From the Imia crisis to the Madrid Declaration
In late June 1997 – just 17 months after the Imia crisis and while Greek-Turkish relations remained extremely taught – I met in Washington with Peter Petrihos from the State Department’s Southeast Europe bureau at the time. He had insisted that we go out for a coffee. We met in Georgetown. We knew each other by virtue of his position and his dealing with Greece and the region, but also of his Greek heritage.
Petrihos asked me what I would be doing the following week, and I told him I would be going to Troutbeck in upstate New York for the Cyprus talks. I had a feeling there’d be some interesting developments, I told him. My feeling wasn’t based just on the fact that United Nations Secretary-General Kofi Annan would be attending, but mainly on the influential presence of the United States’ special envoy for Cyprus, Richard Holbrooke. The involvement of the architect of the Dayton Accords and the man who had been a catalyst in the interim agreement between Athens and Skopje a few years earlier gave the talks a whole new dynamic.
The talks would be taking place in the shadow of Cyprus’ purchase of a Russian S-300 anti-missile defense system as well as the European Commission’s decision to begin accession talks with the Republic of Cyprus the following year. The tension was as evident as the buzz of activity.
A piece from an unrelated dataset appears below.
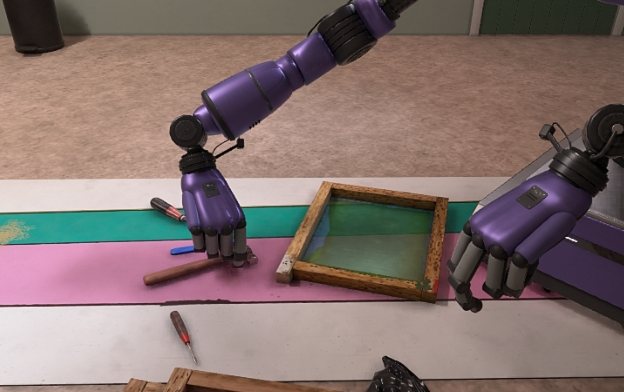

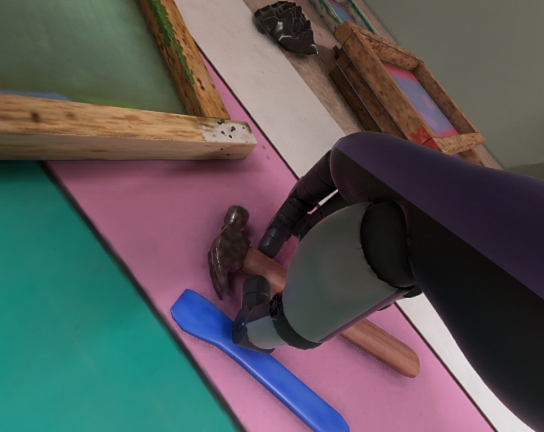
As I was speaking with some enthusiasm about the upcoming Cyprus talks, Petrihos interrupted me: “Why don’t you go to the NATO summit in Madrid instead?” “It’s just another summit, you know, leaders shaking hands and exchanging views, but in Troutbeck…” I answered.
“But everyone’s going to be in Madrid. [Then Greek prime minister Kostas] Simitis, [Turkey’s Süleyman] Demirel and, of course, us,” the American diplomat countered in an effort to send me a message which, I admit, I missed at the time.
I insisted that I did not want to downplay a summit attended by the likes of US President Bill Clinton and Secretary of State Madeleine Albright, but that I expected real developments in Troutbeck. He gave up trying to convince me after three or four more attempts and it wasn’t until a week later that I realized why he had insisted: American diplomacy had been busy quietly laying the groundwork for the agreement signed between Simitis and Demirel on the sidelines of the Madrid summit on July 8.
In their new book about what they describe as the “agreement that turned the Aegean gray,” journalists Michael Ignatius and Nikos Meletis document the journey to the Madrid Declaration, drawing information from official US documents.
The US had started working on getting an agreement between the two sides right after the Imia crisis in January 1996. As the writers note, a series of confidential US telegrams laid out the planning, the talks and the bargaining that led to Madrid and everything that came after that.
Now, 23 years later, that agreement remains part of the equation of Greek-Turkish relations as it notes Turkey’s “legal and vital interests” in the Aegean and the commitment to “refrain from unilateral acts,” which concerns both parties.
The research done by the writers and the historical evidence presented are useful tools for anyone, in a book that is especially poignant at this particular time.